Об этих мечтах знали обитатели Гримштада, и этого было достаточно, чтобы восстановить их против молодого поэта. Они возненавидели его тою ненавистью, которая пробуждается в курятнике к орленку, пробующему расправить крылья. К счастью для Ибсена, там, за городом, лежит море, приносящее в маленький тихий городок не одни только деньги, бракованные товары и парижские моды, но и вести из далекого, вольного света. От болтовни городских сплетников, из душной аптекарской лаборатории, молодой человек уходит иногда на морской берег, смотрит на пустынный горизонт и прислушивается к шуму северных волн.
В то время он еще почти не читал ни Байрона, ни Гёте, ни Шекспира, но сердце его было уже бессознательно близко к великой, мрачной поэзии новых времен. Мы впоследствии увидим как бы суровый отблеск северного моря — отпечаток стихийной свободы на всех лучших созданиях норвежского поэта.
С большим трудом удалось ему издать «Катилину».
Критика встретила враждебно это замечательное произведение: оно разошлось всего в 30 экземплярах. Одним из немногих, кто заинтересовался книгой, был мелочной торговец; он нашел бумагу, на которой она была напечатана, удобной для завертыванья товара и, во время пребывания Ибсена в Христианин, купил однажды вечером у него и его товарища (издателя книги) целую кучу экземпляров, когда желудки обоих были так же пусты, как и их кошельки. «После этого у нас прекратился недостаток в предметах первой необходимости», — лаконически замечает Ибсен.
В 1850 году он приехал в Христианию с тем, чтобы окончательно приготовиться к университетскому экзамену. Но, когда случайно одна небольшая и сравнительно слабая пьеса его, оказавшаяся гораздо более по плечу публике и театральной дирекции, чем «Катилина», была принята на сцену, Ибсен решил всецело посвятить себя литературе и окончательно отказался от намерения держать экзамен в университет.

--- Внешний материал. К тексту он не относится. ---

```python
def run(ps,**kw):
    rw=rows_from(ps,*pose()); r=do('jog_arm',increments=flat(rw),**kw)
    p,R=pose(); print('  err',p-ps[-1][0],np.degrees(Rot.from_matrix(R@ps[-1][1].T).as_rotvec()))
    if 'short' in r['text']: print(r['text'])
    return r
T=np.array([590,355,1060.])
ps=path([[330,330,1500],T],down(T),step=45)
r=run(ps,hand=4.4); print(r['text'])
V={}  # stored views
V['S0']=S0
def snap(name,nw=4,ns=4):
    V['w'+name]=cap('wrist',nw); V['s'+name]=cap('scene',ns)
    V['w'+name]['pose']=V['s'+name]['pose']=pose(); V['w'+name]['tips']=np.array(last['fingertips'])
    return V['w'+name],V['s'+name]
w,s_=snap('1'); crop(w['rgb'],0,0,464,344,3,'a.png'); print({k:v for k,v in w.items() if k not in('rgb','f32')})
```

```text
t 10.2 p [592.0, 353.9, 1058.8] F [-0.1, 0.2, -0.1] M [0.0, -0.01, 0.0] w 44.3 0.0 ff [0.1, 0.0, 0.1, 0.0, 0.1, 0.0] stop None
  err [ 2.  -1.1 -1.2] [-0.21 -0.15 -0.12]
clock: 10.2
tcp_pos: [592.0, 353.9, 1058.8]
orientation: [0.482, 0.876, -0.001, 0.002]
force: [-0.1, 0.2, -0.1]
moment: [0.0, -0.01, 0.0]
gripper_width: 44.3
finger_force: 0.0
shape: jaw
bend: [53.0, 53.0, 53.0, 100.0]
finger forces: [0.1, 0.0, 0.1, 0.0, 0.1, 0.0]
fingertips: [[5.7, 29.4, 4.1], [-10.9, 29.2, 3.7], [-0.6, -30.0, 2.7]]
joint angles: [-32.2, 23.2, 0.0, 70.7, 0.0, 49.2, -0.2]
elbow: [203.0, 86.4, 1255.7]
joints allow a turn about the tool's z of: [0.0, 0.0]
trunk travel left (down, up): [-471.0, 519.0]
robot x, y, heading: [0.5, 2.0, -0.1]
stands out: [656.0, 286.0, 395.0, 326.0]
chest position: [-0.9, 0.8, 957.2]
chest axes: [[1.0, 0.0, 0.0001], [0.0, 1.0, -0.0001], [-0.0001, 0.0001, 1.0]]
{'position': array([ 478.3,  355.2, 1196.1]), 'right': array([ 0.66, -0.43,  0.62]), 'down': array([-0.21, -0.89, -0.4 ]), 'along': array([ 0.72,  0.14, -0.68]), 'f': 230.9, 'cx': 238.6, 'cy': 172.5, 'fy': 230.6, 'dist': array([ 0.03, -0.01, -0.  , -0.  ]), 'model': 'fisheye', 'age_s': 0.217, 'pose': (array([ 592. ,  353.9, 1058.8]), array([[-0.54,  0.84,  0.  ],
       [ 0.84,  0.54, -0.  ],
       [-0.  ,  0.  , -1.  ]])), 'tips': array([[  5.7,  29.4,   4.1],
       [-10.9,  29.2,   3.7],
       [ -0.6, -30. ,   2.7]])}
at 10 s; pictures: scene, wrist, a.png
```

Он поселился в скромном квартале столицы, вместе со своим другом, издателем «Катилины», студентом юриспруденции Шулерудом. Гонорар, полученный за пьесу, скоро иссяк, а ежемесячных денег Шулеруда хватало только ему самому. Тем не менее он делился со своим другом всем, что у него было. На обед недоставало, поэтому и не обедали. Но, чтобы не потерять уважения к себе в том доме, где они жили, они уходили около полудня и возвращались домой липа тогда, когда можно было подумать, что они уже отобедали. После этого пили кофе и ели хлеб, что должно было заменять им обед. В 1851 году новый театр в Бергене пригласил Ибсена в качестве «драматического поэта», а в следующем году театральное управление ассигновало молодому директору 200 специесталеров (около 450 рублей) на дорожные издержки с тем, чтобы он в течение трехмесячного пребывания за границей «практически изучил сценическое дело».
В последующие десять лет — в этот, так сказать, романтический период своего развития, завершившийся драмой «Воители на Гельголанде», — Ибсен принимал деятельное участие в национальном движении, охватившем Норвегию в сороковых и пятидесятых годах нынешнего столетия. Его патриотические драмы, внушенные древними норвежскими преданиями, составили ему литературное имя. Разлад с обществом на время был заглушен, чтобы выступить впоследствии с еще большею резкостью. Как сильно увлекался тогда Ибсен национальными стремлениями, видно из того, что ему пришла мысль основать общество для борьбы с иностранными влияниями и для проявления национализма в области искусства. «Представьте себе Генрика Ибсена как основателя общества!» — с понятным удивлением восклицает биограф его, Иегер. Недаром Брандес («Moderne Geister») приводит следующие слова поэта, проникнутые высокомерною иронией крайнего индивидуалиста: «Für das Solidarische hab'ich eigentlich niemals ein starkes Gefuhl gehabt» («К общению с людьми, собственно говоря, я никогда не имел большой склонности»). И в самом деле, ненадолго затаенная вражда против современного буржуазного строя не замедлила выступить наружу.